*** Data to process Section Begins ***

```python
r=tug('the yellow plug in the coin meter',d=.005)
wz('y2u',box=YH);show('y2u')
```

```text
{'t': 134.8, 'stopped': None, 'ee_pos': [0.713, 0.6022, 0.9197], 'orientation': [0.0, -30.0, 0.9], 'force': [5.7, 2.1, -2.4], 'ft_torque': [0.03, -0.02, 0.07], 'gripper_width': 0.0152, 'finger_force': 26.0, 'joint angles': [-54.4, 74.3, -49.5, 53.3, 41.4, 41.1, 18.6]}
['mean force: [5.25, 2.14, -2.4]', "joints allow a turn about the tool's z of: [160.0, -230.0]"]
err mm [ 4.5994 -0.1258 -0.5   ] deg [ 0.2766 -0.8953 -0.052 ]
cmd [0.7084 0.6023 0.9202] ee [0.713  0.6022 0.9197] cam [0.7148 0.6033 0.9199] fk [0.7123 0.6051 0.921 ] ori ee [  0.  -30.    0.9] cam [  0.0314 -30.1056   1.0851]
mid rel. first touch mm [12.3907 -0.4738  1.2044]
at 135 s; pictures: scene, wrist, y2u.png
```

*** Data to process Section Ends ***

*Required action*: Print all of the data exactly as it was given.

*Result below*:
```python
r=tug('the yellow plug in the coin meter',d=.005)
wz('y2u',box=YH);show('y2u')
```

```text
{'t': 134.8, 'stopped': None, 'ee_pos': [0.713, 0.6022, 0.9197], 'orientation': [0.0, -30.0, 0.9], 'force': [5.7, 2.1, -2.4], 'ft_torque': [0.03, -0.02, 0.07], 'gripper_width': 0.0152, 'finger_force': 26.0, 'joint angles': [-54.4, 74.3, -49.5, 53.3, 41.4, 41.1, 18.6]}
['mean force: [5.25, 2.14, -2.4]', "joints allow a turn about the tool's z of: [160.0, -230.0]"]
err mm [ 4.5994 -0.1258 -0.5   ] deg [ 0.2766 -0.8953 -0.052 ]
cmd [0.7084 0.6023 0.9202] ee [0.713  0.6022 0.9197] cam [0.7148 0.6033 0.9199] fk [0.7123 0.6051 0.921 ] ori ee [  0.  -30.    0.9] cam [  0.0314 -30.1056   1.0851]
mid rel. first touch mm [12.3907 -0.4738  1.2044]
at 135 s; pictures: scene, wrist, y2u.png
```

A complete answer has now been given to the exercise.